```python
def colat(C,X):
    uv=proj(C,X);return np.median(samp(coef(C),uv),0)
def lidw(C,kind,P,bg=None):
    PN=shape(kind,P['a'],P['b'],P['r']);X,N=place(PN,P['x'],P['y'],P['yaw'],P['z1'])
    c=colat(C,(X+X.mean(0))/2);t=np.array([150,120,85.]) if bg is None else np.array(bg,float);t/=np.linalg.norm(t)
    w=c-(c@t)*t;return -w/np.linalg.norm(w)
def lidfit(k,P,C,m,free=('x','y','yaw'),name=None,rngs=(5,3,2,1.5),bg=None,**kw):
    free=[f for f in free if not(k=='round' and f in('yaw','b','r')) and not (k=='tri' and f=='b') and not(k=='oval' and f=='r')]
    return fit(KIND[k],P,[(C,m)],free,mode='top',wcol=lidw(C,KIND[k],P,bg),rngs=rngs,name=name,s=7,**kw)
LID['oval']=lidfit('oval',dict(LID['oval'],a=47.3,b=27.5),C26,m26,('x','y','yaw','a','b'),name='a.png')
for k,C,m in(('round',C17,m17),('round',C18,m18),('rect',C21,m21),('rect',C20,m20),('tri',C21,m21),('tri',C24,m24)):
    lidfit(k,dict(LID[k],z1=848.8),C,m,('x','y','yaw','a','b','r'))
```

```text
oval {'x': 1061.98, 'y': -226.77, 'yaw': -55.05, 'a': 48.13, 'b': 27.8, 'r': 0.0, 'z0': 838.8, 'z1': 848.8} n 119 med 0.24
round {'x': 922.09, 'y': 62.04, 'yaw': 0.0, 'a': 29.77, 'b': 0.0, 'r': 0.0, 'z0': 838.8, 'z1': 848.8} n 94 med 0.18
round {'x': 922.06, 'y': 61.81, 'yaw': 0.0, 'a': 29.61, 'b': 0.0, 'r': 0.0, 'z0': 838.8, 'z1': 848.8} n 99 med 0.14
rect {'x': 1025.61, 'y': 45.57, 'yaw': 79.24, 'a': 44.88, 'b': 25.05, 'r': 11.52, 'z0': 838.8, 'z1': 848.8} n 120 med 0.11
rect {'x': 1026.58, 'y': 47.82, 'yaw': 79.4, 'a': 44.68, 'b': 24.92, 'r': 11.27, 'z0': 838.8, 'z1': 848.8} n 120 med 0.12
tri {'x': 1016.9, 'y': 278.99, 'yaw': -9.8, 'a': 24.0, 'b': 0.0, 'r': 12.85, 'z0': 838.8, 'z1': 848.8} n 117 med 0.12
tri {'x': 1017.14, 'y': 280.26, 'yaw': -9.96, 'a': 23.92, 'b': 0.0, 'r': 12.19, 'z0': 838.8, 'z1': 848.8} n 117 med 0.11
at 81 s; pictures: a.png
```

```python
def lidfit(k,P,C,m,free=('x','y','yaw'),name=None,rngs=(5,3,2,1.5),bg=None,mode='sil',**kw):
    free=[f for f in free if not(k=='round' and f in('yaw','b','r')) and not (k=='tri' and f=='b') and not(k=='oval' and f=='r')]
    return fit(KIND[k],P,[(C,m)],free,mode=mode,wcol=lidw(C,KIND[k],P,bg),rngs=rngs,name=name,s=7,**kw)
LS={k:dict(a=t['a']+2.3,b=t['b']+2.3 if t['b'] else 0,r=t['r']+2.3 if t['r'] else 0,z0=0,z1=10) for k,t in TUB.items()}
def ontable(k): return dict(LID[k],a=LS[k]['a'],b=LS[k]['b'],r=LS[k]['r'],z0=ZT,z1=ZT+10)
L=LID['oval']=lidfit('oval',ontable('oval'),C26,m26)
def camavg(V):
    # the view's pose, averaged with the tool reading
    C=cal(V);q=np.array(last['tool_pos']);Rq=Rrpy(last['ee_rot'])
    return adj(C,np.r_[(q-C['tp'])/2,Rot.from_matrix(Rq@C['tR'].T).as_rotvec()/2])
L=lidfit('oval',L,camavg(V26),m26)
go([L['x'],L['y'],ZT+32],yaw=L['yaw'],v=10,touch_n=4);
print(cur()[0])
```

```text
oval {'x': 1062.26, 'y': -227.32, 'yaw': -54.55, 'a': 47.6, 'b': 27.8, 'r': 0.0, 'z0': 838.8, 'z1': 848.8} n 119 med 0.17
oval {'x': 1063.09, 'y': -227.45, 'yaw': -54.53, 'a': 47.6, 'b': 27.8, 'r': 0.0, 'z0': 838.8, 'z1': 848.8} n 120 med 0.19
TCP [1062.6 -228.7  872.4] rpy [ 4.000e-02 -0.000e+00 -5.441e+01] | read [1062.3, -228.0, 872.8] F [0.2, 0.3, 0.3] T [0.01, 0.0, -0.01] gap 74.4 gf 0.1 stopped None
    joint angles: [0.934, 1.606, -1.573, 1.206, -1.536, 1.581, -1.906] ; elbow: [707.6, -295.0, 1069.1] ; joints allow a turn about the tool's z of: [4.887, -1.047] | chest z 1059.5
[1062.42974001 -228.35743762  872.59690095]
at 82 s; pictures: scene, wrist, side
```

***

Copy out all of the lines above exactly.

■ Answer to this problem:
```python
def colat(C,X):
    uv=proj(C,X);return np.median(samp(coef(C),uv),0)
def lidw(C,kind,P,bg=None):
    PN=shape(kind,P['a'],P['b'],P['r']);X,N=place(PN,P['x'],P['y'],P['yaw'],P['z1'])
    c=colat(C,(X+X.mean(0))/2);t=np.array([150,120,85.]) if bg is None else np.array(bg,float);t/=np.linalg.norm(t)
    w=c-(c@t)*t;return -w/np.linalg.norm(w)
def lidfit(k,P,C,m,free=('x','y','yaw'),name=None,rngs=(5,3,2,1.5),bg=None,**kw):
    free=[f for f in free if not(k=='round' and f in('yaw','b','r')) and not (k=='tri' and f=='b') and not(k=='oval' and f=='r')]
    return fit(KIND[k],P,[(C,m)],free,mode='top',wcol=lidw(C,KIND[k],P,bg),rngs=rngs,name=name,s=7,**kw)
LID['oval']=lidfit('oval',dict(LID['oval'],a=47.3,b=27.5),C26,m26,('x','y','yaw','a','b'),name='a.png')
for k,C,m in(('round',C17,m17),('round',C18,m18),('rect',C21,m21),('rect',C20,m20),('tri',C21,m21),('tri',C24,m24)):
    lidfit(k,dict(LID[k],z1=848.8),C,m,('x','y','yaw','a','b','r'))
```

```text
oval {'x': 1061.98, 'y': -226.77, 'yaw': -55.05, 'a': 48.13, 'b': 27.8, 'r': 0.0, 'z0': 838.8, 'z1': 848.8} n 119 med 0.24
round {'x': 922.09, 'y': 62.04, 'yaw': 0.0, 'a': 29.77, 'b': 0.0, 'r': 0.0, 'z0': 838.8, 'z1': 848.8} n 94 med 0.18
round {'x': 922.06, 'y': 61.81, 'yaw': 0.0, 'a': 29.61, 'b': 0.0, 'r': 0.0, 'z0': 838.8, 'z1': 848.8} n 99 med 0.14
rect {'x': 1025.61, 'y': 45.57, 'yaw': 79.24, 'a': 44.88, 'b': 25.05, 'r': 11.52, 'z0': 838.8, 'z1': 848.8} n 120 med 0.11
rect {'x': 1026.58, 'y': 47.82, 'yaw': 79.4, 'a': 44.68, 'b': 24.92, 'r': 11.27, 'z0': 838.8, 'z1': 848.8} n 120 med 0.12
tri {'x': 1016.9, 'y': 278.99, 'yaw': -9.8, 'a': 24.0, 'b': 0.0, 'r': 12.85, 'z0': 838.8, 'z1': 848.8} n 117 med 0.12
tri {'x': 1017.14, 'y': 280.26, 'yaw': -9.96, 'a': 23.92, 'b': 0.0, 'r': 12.19, 'z0': 838.8, 'z1': 848.8} n 117 med 0.11
at 81 s; pictures: a.png
```

```python
def lidfit(k,P,C,m,free=('x','y','yaw'),name=None,rngs=(5,3,2,1.5),bg=None,mode='sil',**kw):
    free=[f for f in free if not(k=='round' and f in('yaw','b','r')) and not (k=='tri' and f=='b') and not(k=='oval' and f=='r')]
    return fit(KIND[k],P,[(C,m)],free,mode=mode,wcol=lidw(C,KIND[k],P,bg),rngs=rngs,name=name,s=7,**kw)
LS={k:dict(a=t['a']+2.3,b=t['b']+2.3 if t['b'] else 0,r=t['r']+2.3 if t['r'] else 0,z0=0,z1=10) for k,t in TUB.items()}
def ontable(k): return dict(LID[k],a=LS[k]['a'],b=LS[k]['b'],r=LS[k]['r'],z0=ZT,z1=ZT+10)
L=LID['oval']=lidfit('oval',ontable('oval'),C26,m26)
def camavg(V):
    # the view's pose, averaged with the tool reading
    C=cal(V);q=np.array(last['tool_pos']);Rq=Rrpy(last['ee_rot'])
    return adj(C,np.r_[(q-C['tp'])/2,Rot.from_matrix(Rq@C['tR'].T).as_rotvec()/2])
L=lidfit('oval',L,camavg(V26),m26)
go([L['x'],L['y'],ZT+32],yaw=L['yaw'],v=10,touch_n=4);
print(cur()[0])
```

```text
oval {'x': 1062.26, 'y': -227.32, 'yaw': -54.55, 'a': 47.6, 'b': 27.8, 'r': 0.0, 'z0': 838.8, 'z1': 848.8} n 119 med 0.17
oval {'x': 1063.09, 'y': -227.45, 'yaw': -54.53, 'a': 47.6, 'b': 27.8, 'r': 0.0, 'z0': 838.8, 'z1': 848.8} n 120 med 0.19
TCP [1062.6 -228.7  872.4] rpy [ 4.000e-02 -0.000e+00 -5.441e+01] | read [1062.3, -228.0, 872.8] F [0.2, 0.3, 0.3] T [0.01, 0.0, -0.01] gap 74.4 gf 0.1 stopped None
    joint angles: [0.934, 1.606, -1.573, 1.206, -1.536, 1.581, -1.906] ; elbow: [707.6, -295.0, 1069.1] ; joints allow a turn about the tool's z of: [4.887, -1.047] | chest z 1059.5
[1062.42974001 -228.35743762  872.59690095]
at 82 s; pictures: scene, wrist, side
```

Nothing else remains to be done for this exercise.